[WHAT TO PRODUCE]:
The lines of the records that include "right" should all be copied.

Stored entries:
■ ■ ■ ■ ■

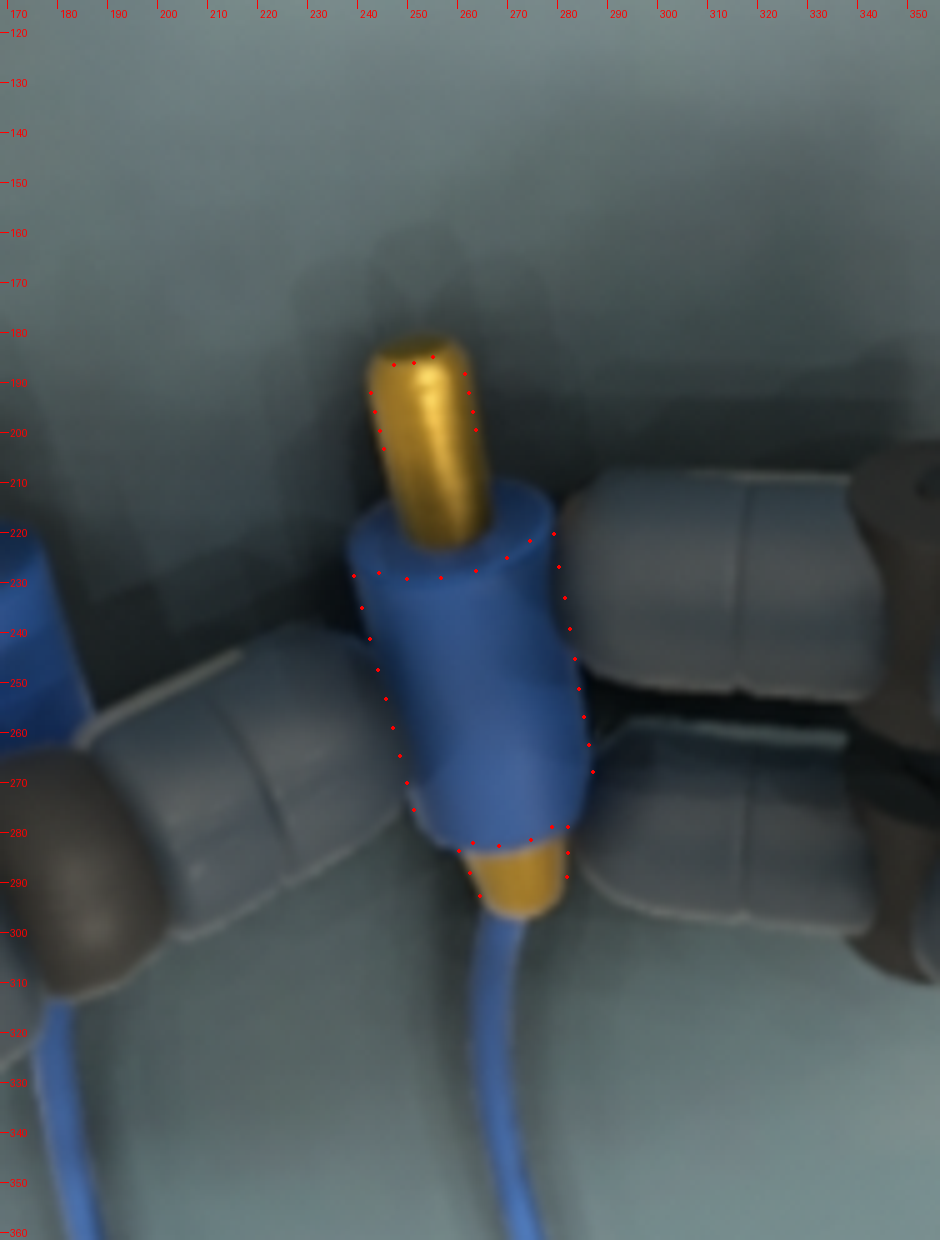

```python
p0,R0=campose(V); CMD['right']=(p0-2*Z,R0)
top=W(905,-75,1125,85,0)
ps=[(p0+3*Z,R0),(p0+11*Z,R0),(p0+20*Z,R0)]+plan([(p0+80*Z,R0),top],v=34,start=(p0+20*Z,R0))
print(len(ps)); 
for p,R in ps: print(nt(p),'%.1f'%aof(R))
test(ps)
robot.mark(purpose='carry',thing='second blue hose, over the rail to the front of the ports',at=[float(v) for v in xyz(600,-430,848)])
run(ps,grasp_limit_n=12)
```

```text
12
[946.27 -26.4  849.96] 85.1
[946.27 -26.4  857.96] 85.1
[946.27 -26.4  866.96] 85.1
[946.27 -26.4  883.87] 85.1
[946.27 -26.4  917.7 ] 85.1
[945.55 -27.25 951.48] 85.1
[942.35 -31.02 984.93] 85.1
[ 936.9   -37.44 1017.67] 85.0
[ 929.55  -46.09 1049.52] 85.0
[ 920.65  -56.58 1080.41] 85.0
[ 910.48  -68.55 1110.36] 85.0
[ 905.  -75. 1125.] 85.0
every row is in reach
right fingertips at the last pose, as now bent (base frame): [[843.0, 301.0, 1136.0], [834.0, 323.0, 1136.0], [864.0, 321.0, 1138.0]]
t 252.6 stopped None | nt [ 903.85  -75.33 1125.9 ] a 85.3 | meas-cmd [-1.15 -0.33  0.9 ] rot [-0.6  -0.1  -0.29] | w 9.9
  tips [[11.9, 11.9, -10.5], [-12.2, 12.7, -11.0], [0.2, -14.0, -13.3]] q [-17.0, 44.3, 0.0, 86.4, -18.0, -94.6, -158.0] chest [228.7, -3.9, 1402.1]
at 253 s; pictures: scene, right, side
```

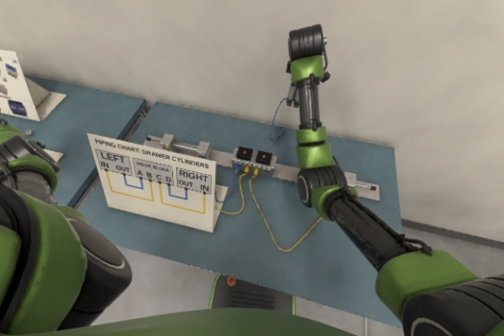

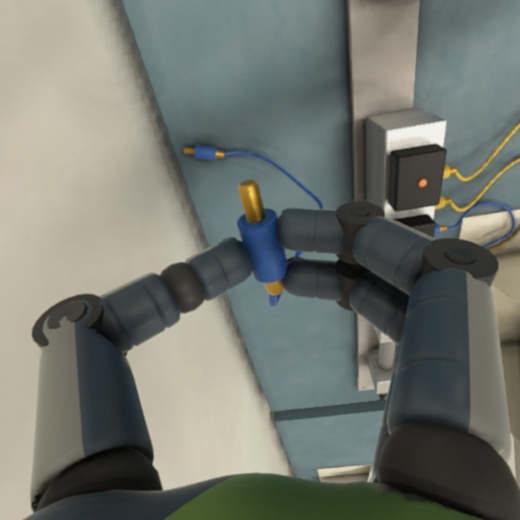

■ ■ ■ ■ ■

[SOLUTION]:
p0,R0=campose(V); CMD['right']=(p0-2*Z,R0)
right fingertips at the last pose, as now bent (base frame): [[843.0, 301.0, 1136.0], [834.0, 323.0, 1136.0], [864.0, 321.0, 1138.0]]
at 253 s; pictures: scene, right, side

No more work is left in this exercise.